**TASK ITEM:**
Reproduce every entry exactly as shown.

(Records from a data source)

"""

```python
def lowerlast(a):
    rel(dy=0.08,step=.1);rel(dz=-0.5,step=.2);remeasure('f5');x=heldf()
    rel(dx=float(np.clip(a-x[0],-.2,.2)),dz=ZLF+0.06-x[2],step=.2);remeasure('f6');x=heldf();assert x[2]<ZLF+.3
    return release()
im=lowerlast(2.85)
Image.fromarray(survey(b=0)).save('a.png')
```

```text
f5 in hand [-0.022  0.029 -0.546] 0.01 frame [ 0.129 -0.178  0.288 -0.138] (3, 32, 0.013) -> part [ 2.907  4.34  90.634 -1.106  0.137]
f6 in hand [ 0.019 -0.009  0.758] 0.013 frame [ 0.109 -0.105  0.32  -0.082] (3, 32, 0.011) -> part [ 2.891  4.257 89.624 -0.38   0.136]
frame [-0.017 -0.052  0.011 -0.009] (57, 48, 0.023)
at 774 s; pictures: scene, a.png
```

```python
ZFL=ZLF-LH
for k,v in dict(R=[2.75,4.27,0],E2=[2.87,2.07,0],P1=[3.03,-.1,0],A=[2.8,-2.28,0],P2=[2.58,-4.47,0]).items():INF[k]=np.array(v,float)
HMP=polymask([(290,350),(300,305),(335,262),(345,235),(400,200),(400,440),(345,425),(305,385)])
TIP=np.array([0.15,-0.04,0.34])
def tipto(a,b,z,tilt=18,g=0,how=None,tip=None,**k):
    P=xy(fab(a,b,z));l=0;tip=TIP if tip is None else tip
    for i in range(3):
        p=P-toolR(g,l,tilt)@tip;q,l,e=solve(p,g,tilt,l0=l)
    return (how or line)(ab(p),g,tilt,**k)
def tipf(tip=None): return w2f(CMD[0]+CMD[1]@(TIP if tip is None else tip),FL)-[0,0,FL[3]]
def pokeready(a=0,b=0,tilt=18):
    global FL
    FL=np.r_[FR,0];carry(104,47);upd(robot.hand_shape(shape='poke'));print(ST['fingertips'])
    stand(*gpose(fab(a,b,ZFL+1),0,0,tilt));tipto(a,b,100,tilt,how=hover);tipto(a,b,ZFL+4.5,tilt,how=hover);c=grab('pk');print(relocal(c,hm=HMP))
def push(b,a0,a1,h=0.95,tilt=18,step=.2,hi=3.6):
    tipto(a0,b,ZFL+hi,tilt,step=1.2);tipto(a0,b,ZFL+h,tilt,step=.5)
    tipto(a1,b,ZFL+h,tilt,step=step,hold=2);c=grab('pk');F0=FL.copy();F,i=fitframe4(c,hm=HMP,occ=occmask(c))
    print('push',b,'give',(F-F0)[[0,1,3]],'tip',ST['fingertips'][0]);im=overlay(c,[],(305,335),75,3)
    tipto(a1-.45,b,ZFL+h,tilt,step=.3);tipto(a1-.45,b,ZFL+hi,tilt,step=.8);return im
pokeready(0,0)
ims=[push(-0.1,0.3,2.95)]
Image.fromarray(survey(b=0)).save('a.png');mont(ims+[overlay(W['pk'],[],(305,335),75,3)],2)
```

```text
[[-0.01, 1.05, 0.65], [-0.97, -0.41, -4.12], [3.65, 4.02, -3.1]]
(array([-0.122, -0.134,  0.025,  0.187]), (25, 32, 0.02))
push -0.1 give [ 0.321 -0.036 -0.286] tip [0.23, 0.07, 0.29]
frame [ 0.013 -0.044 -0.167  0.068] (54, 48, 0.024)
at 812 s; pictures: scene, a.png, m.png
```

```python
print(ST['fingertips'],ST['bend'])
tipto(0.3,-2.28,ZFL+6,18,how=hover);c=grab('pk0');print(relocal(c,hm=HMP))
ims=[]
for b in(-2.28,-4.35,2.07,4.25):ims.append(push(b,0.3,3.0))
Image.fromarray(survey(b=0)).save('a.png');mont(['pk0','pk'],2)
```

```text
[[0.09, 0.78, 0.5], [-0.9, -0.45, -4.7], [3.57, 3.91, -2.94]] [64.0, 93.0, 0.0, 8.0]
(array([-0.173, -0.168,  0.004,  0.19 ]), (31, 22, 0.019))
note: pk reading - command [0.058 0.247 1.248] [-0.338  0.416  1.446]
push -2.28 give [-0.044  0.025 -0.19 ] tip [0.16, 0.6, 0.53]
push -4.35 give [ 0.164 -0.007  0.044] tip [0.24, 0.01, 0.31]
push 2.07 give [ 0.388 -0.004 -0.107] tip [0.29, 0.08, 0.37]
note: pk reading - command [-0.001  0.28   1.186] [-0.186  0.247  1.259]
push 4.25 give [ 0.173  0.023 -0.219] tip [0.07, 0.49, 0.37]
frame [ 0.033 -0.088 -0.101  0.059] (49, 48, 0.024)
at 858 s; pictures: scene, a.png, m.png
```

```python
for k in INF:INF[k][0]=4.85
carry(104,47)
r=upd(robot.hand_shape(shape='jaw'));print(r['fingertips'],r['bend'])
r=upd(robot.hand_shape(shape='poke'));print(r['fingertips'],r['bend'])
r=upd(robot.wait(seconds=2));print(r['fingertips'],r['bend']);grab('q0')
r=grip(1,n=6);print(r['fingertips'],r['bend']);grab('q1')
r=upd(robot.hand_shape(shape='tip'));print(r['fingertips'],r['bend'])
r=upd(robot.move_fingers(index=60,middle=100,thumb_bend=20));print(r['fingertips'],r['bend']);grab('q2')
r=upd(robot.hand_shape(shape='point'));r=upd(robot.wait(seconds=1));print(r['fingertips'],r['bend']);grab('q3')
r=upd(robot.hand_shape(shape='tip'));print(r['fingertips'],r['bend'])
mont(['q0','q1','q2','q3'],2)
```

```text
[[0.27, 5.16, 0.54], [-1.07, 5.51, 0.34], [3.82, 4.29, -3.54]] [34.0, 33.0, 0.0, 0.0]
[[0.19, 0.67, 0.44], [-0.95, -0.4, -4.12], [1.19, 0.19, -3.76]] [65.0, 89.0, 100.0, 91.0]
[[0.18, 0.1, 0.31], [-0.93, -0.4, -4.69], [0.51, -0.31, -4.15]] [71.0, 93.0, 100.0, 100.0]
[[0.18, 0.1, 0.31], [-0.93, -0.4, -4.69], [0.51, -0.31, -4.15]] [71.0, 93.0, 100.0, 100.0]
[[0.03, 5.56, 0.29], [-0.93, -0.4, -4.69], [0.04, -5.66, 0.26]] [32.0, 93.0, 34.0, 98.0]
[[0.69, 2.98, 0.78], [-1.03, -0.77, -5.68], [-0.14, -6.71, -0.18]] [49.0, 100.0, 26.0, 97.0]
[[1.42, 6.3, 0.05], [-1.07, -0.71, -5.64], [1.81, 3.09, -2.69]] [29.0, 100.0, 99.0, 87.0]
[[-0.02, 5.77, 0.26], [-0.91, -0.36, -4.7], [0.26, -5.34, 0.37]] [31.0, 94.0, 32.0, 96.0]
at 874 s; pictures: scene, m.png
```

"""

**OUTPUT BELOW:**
```python
def lowerlast(a):
    rel(dy=0.08,step=.1);rel(dz=-0.5,step=.2);remeasure('f5');x=heldf()
    rel(dx=float(np.clip(a-x[0],-.2,.2)),dz=ZLF+0.06-x[2],step=.2);remeasure('f6');x=heldf();assert x[2]<ZLF+.3
    return release()
im=lowerlast(2.85)
Image.fromarray(survey(b=0)).save('a.png')
```

```text
f5 in hand [-0.022  0.029 -0.546] 0.01 frame [ 0.129 -0.178  0.288 -0.138] (3, 32, 0.013) -> part [ 2.907  4.34  90.634 -1.106  0.137]
f6 in hand [ 0.019 -0.009  0.758] 0.013 frame [ 0.109 -0.105  0.32  -0.082] (3, 32, 0.011) -> part [ 2.891  4.257 89.624 -0.38   0.136]
frame [-0.017 -0.052  0.011 -0.009] (57, 48, 0.023)
at 774 s; pictures: scene, a.png
```

```python
ZFL=ZLF-LH
for k,v in dict(R=[2.75,4.27,0],E2=[2.87,2.07,0],P1=[3.03,-.1,0],A=[2.8,-2.28,0],P2=[2.58,-4.47,0]).items():INF[k]=np.array(v,float)
HMP=polymask([(290,350),(300,305),(335,262),(345,235),(400,200),(400,440),(345,425),(305,385)])
TIP=np.array([0.15,-0.04,0.34])
def tipto(a,b,z,tilt=18,g=0,how=None,tip=None,**k):
    P=xy(fab(a,b,z));l=0;tip=TIP if tip is None else tip
    for i in range(3):
        p=P-toolR(g,l,tilt)@tip;q,l,e=solve(p,g,tilt,l0=l)
    return (how or line)(ab(p),g,tilt,**k)
def tipf(tip=None): return w2f(CMD[0]+CMD[1]@(TIP if tip is None else tip),FL)-[0,0,FL[3]]
def pokeready(a=0,b=0,tilt=18):
    global FL
    FL=np.r_[FR,0];carry(104,47);upd(robot.hand_shape(shape='poke'));print(ST['fingertips'])
    stand(*gpose(fab(a,b,ZFL+1),0,0,tilt));tipto(a,b,100,tilt,how=hover);tipto(a,b,ZFL+4.5,tilt,how=hover);c=grab('pk');print(relocal(c,hm=HMP))
def push(b,a0,a1,h=0.95,tilt=18,step=.2,hi=3.6):
    tipto(a0,b,ZFL+hi,tilt,step=1.2);tipto(a0,b,ZFL+h,tilt,step=.5)
    tipto(a1,b,ZFL+h,tilt,step=step,hold=2);c=grab('pk');F0=FL.copy();F,i=fitframe4(c,hm=HMP,occ=occmask(c))
    print('push',b,'give',(F-F0)[[0,1,3]],'tip',ST['fingertips'][0]);im=overlay(c,[],(305,335),75,3)
    tipto(a1-.45,b,ZFL+h,tilt,step=.3);tipto(a1-.45,b,ZFL+hi,tilt,step=.8);return im
pokeready(0,0)
ims=[push(-0.1,0.3,2.95)]
Image.fromarray(survey(b=0)).save('a.png');mont(ims+[overlay(W['pk'],[],(305,335),75,3)],2)
```

```text
[[-0.01, 1.05, 0.65], [-0.97, -0.41, -4.12], [3.65, 4.02, -3.1]]
(array([-0.122, -0.134,  0.025,  0.187]), (25, 32, 0.02))
push -0.1 give [ 0.321 -0.036 -0.286] tip [0.23, 0.07, 0.29]
frame [ 0.013 -0.044 -0.167  0.068] (54, 48, 0.024)
at 812 s; pictures: scene, a.png, m.png
```

```python
print(ST['fingertips'],ST['bend'])
tipto(0.3,-2.28,ZFL+6,18,how=hover);c=grab('pk0');print(relocal(c,hm=HMP))
ims=[]
for b in(-2.28,-4.35,2.07,4.25):ims.append(push(b,0.3,3.0))
Image.fromarray(survey(b=0)).save('a.png');mont(['pk0','pk'],2)
```

```text
[[0.09, 0.78, 0.5], [-0.9, -0.45, -4.7], [3.57, 3.91, -2.94]] [64.0, 93.0, 0.0, 8.0]
(array([-0.173, -0.168,  0.004,  0.19 ]), (31, 22, 0.019))
note: pk reading - command [0.058 0.247 1.248] [-0.338  0.416  1.446]
push -2.28 give [-0.044  0.025 -0.19 ] tip [0.16, 0.6, 0.53]
push -4.35 give [ 0.164 -0.007  0.044] tip [0.24, 0.01, 0.31]
push 2.07 give [ 0.388 -0.004 -0.107] tip [0.29, 0.08, 0.37]
note: pk reading - command [-0.001  0.28   1.186] [-0.186  0.247  1.259]
push 4.25 give [ 0.173  0.023 -0.219] tip [0.07, 0.49, 0.37]
frame [ 0.033 -0.088 -0.101  0.059] (49, 48, 0.024)
at 858 s; pictures: scene, a.png, m.png
```

```python
for k in INF:INF[k][0]=4.85
carry(104,47)
r=upd(robot.hand_shape(shape='jaw'));print(r['fingertips'],r['bend'])
r=upd(robot.hand_shape(shape='poke'));print(r['fingertips'],r['bend'])
r=upd(robot.wait(seconds=2));print(r['fingertips'],r['bend']);grab('q0')
r=grip(1,n=6);print(r['fingertips'],r['bend']);grab('q1')
r=upd(robot.hand_shape(shape='tip'));print(r['fingertips'],r['bend'])
r=upd(robot.move_fingers(index=60,middle=100,thumb_bend=20));print(r['fingertips'],r['bend']);grab('q2')
r=upd(robot.hand_shape(shape='point'));r=upd(robot.wait(seconds=1));print(r['fingertips'],r['bend']);grab('q3')
r=upd(robot.hand_shape(shape='tip'));print(r['fingertips'],r['bend'])
mont(['q0','q1','q2','q3'],2)
```

```text
[[0.27, 5.16, 0.54], [-1.07, 5.51, 0.34], [3.82, 4.29, -3.54]] [34.0, 33.0, 0.0, 0.0]
[[0.19, 0.67, 0.44], [-0.95, -0.4, -4.12], [1.19, 0.19, -3.76]] [65.0, 89.0, 100.0, 91.0]
[[0.18, 0.1, 0.31], [-0.93, -0.4, -4.69], [0.51, -0.31, -4.15]] [71.0, 93.0, 100.0, 100.0]
[[0.18, 0.1, 0.31], [-0.93, -0.4, -4.69], [0.51, -0.31, -4.15]] [71.0, 93.0, 100.0, 100.0]
[[0.03, 5.56, 0.29], [-0.93, -0.4, -4.69], [0.04, -5.66, 0.26]] [32.0, 93.0, 34.0, 98.0]
[[0.69, 2.98, 0.78], [-1.03, -0.77, -5.68], [-0.14, -6.71, -0.18]] [49.0, 100.0, 26.0, 97.0]
[[1.42, 6.3, 0.05], [-1.07, -0.71, -5.64], [1.81, 3.09, -2.69]] [29.0, 100.0, 99.0, 87.0]
[[-0.02, 5.77, 0.26], [-0.91, -0.36, -4.7], [0.26, -5.34, 0.37]] [31.0, 94.0, 32.0, 96.0]
at 874 s; pictures: scene, m.png
```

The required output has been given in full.